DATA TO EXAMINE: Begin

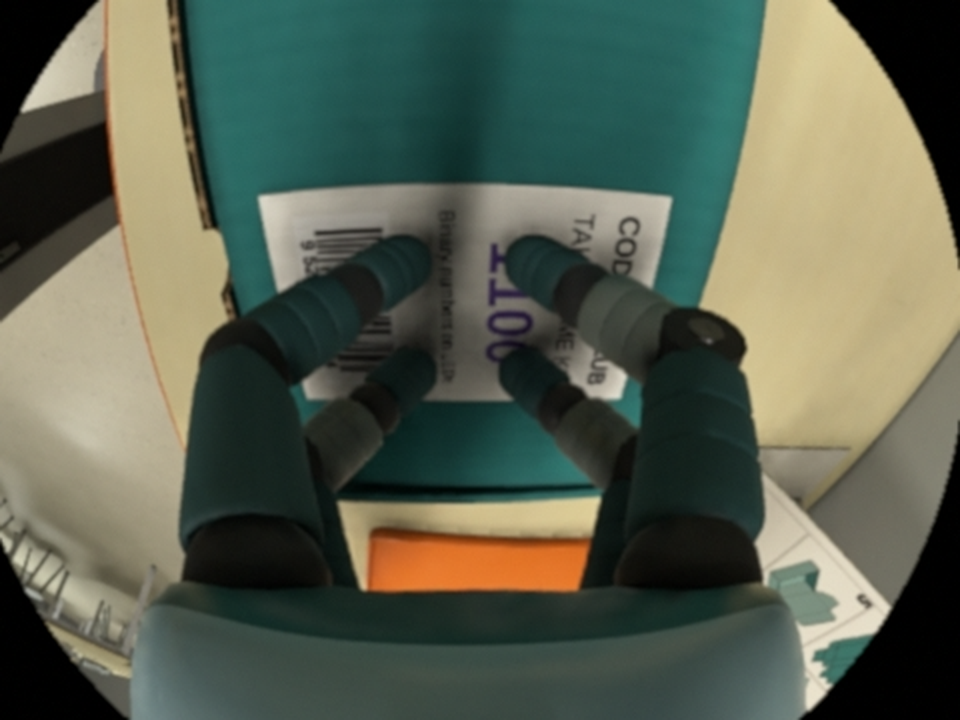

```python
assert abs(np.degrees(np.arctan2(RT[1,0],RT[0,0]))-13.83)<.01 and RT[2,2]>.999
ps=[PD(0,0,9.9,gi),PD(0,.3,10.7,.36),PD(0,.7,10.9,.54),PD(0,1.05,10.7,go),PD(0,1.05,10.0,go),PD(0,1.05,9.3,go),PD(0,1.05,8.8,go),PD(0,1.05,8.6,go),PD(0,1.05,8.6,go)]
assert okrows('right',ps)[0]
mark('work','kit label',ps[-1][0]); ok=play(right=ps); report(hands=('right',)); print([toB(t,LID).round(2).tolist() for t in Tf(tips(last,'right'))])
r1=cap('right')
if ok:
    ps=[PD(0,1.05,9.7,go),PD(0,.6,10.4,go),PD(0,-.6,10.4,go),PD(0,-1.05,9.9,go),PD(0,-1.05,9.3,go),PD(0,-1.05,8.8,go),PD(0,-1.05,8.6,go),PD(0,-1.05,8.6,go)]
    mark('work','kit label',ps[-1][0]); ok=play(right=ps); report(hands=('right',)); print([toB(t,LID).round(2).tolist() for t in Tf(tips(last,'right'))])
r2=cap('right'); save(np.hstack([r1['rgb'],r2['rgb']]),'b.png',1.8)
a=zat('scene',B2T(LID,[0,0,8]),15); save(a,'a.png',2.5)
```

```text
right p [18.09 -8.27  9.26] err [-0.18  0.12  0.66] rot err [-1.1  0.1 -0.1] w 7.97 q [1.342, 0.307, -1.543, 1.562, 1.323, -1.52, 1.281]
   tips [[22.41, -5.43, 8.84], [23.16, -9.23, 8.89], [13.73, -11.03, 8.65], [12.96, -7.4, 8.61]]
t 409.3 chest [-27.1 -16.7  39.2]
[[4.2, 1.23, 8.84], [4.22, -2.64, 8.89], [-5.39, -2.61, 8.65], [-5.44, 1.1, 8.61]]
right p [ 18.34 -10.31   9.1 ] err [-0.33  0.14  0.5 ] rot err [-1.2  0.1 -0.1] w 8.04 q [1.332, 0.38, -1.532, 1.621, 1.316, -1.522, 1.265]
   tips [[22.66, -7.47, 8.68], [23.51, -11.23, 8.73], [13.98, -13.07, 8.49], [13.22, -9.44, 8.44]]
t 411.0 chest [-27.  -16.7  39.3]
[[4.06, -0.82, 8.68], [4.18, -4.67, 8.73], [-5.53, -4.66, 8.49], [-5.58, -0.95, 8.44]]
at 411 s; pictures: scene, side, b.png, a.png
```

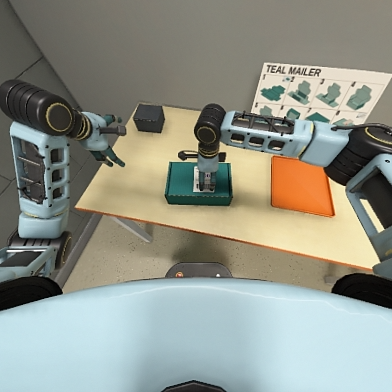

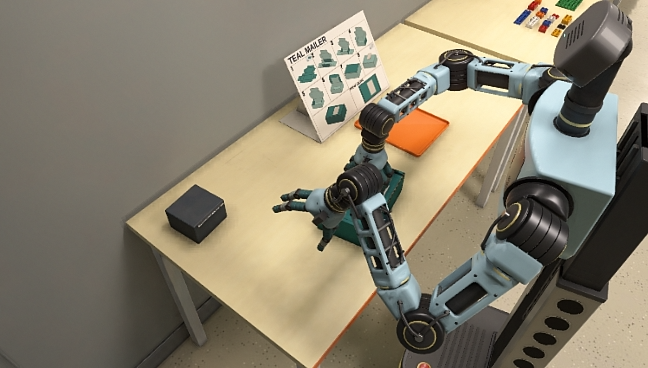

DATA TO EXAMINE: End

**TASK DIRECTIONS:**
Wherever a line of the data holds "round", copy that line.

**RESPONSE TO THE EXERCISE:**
mark('work','kit label',ps[-1][0]); ok=play(right=ps); report(hands=('right',)); print([toB(t,LID).round(2).tolist() for t in Tf(tips(last,'right'))])
    mark('work','kit label',ps[-1][0]); ok=play(right=ps); report(hands=('right',)); print([toB(t,LID).round(2).tolist() for t in Tf(tips(last,'right'))])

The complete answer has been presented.